National women's baseball team pitcher/infielder led Canada to international prominence in World Cup/Pan Am tournaments
Amanda Asay August 2012 national silver World Cup bronze
Amanda Asay in 2012 holds her silver medal from the Canadian national baseball championship and bronze medal from the Women's Baseball World Cup. Prince George will pay tribute to her accomplishments on Saturday at City Field at the Amanda Asay Memorial Game.

Amanda Asay’s impact as a women’s baseball pioneer who brought Canada into uncharted territory on the international stage will be remembered in a memorial game Saturday afternoon.

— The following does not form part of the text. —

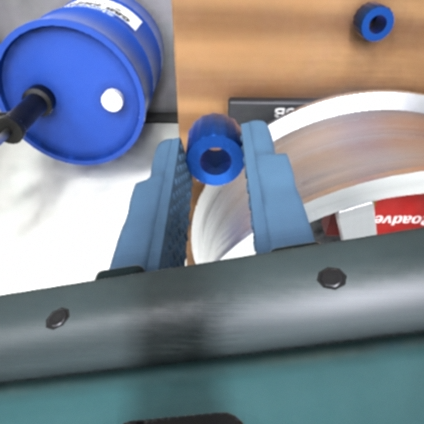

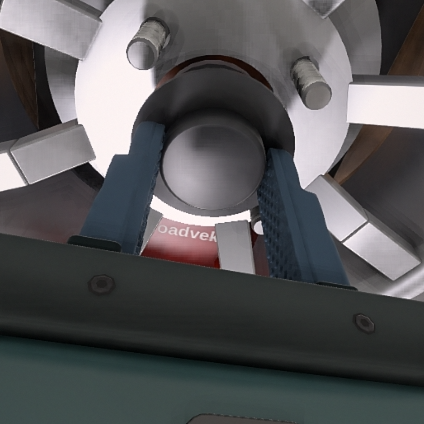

Asay, a Prince George native and longtime national baseball team pitcher/infielder, died at age 33 Jan. 7 in a skiing accident at Whitewater Ski Resort near Nelson.

As a tribute to Asay and her all-star/MVP efforts to make Canada a perennial medal threat in Word Cup tournament in the 17 years (2005-2021) she played for the national team, players from the Prince George Senior Men’s Baseball League and Prince George Knights U-18 team will gather today at 1 p.m. at City Field (formerly Citizen Field) for the game.

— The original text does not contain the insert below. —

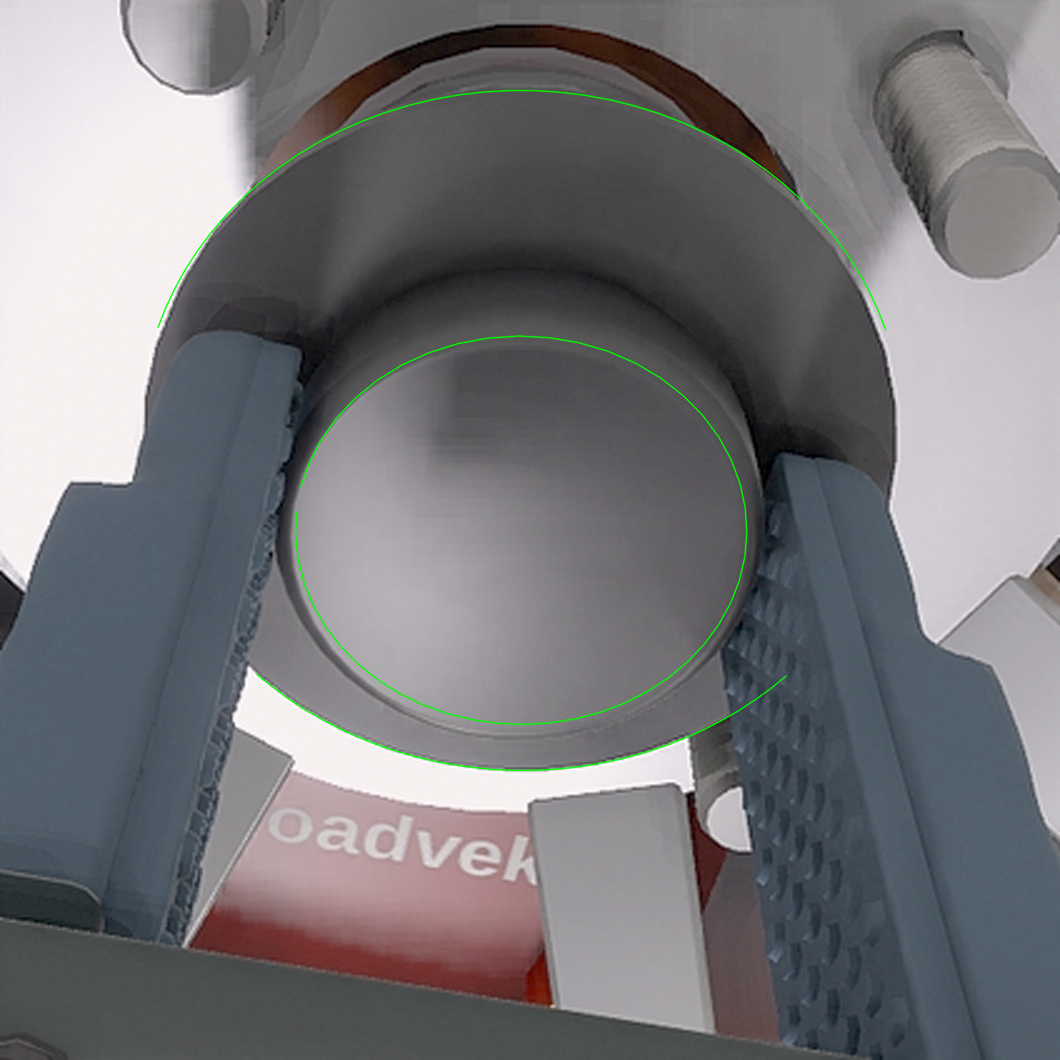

A group of women who were Asay’s teammates with the national team and Prince George Thunderbirds softball team will also take the field in their uniforms to play in the game. That list of former teammates includes Chelsey Thorne, Kailey Bone, Jessy Devereaux, Kayla Faith and Allison Schroeder. Because there aren’t enough women to form a complete team, the women will play with and against the men on either of the 12-player teams assembled for the seven-inning game.

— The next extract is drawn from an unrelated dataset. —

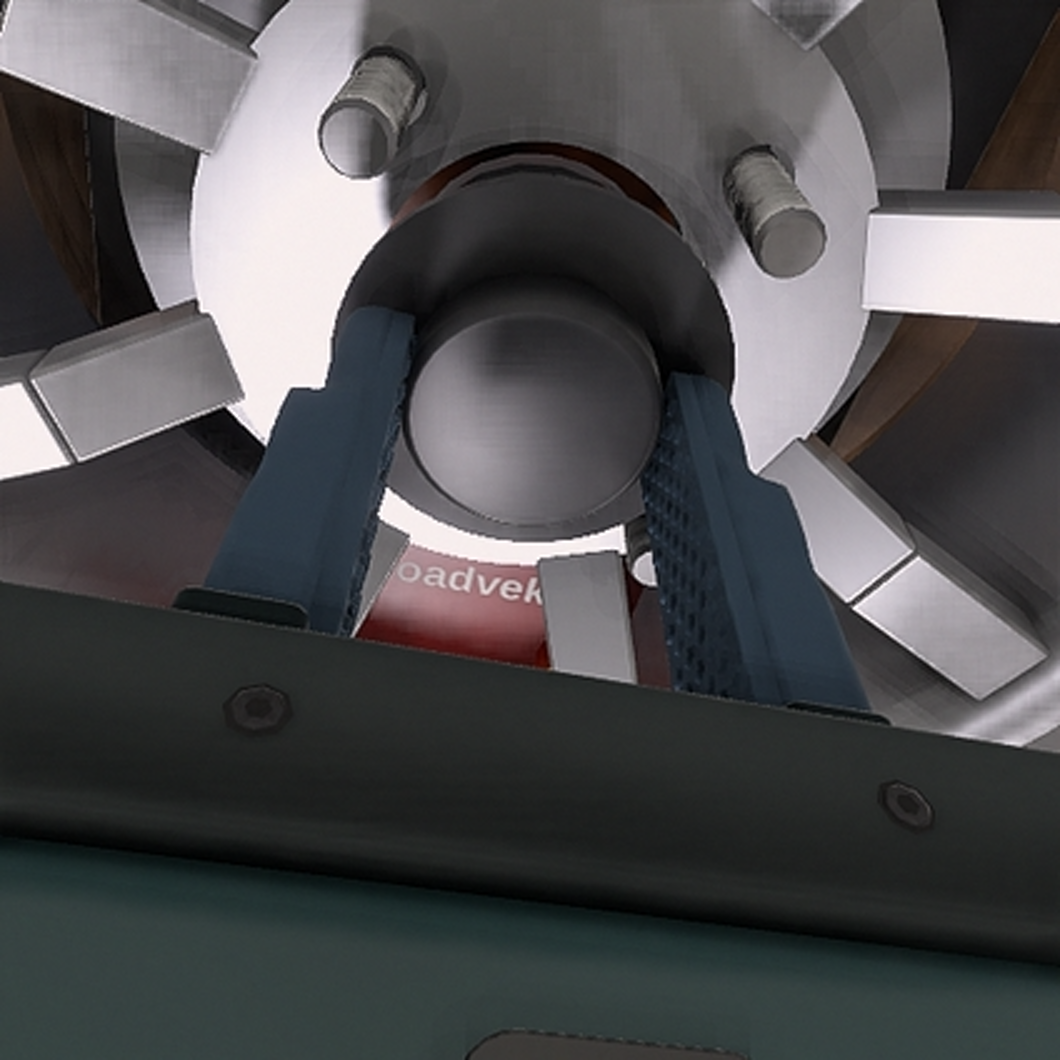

Before the game, long-time Little League coach and baseball umpire Gerry Van Caeseele will speak to the crowd about Asay and the effect she had as one of the most accomplished athletes the city has ever produced.

Asay was a multisport athlete who played hockey and softball at Brown University in Rhode Island from 2006-09, and later starred for the UBC Thunderbirds hockey team. She earned a doctoral degree in forestry while attending UBC.

At the time of her death, Asay was working for the Ministry of Forests, Lands, Natural Resources and Rural Development based in Nelson, where she coached a U14 girls baseball team. Blessed with an analytical mind and a talent for teaching the game, especially to her younger teammates, she was being groomed to take on the duties as national team coach.

“Women’s baseball is not the biggest sport but if you put it in terms of how good she was in her sport as a woman, she’d be a $400 million player if she was a man,” said Asay Memorial Game organizer Paul Wilson.

“Once you hear here story and the life she led, it’s pretty amazing. I know the guys involved with Baseball Canada, David Laing and Scott McKenzie, and they can’t enough good things about her. She was the perfect member to be part of the program and it’s a lot better now, having her been there, than it was before.”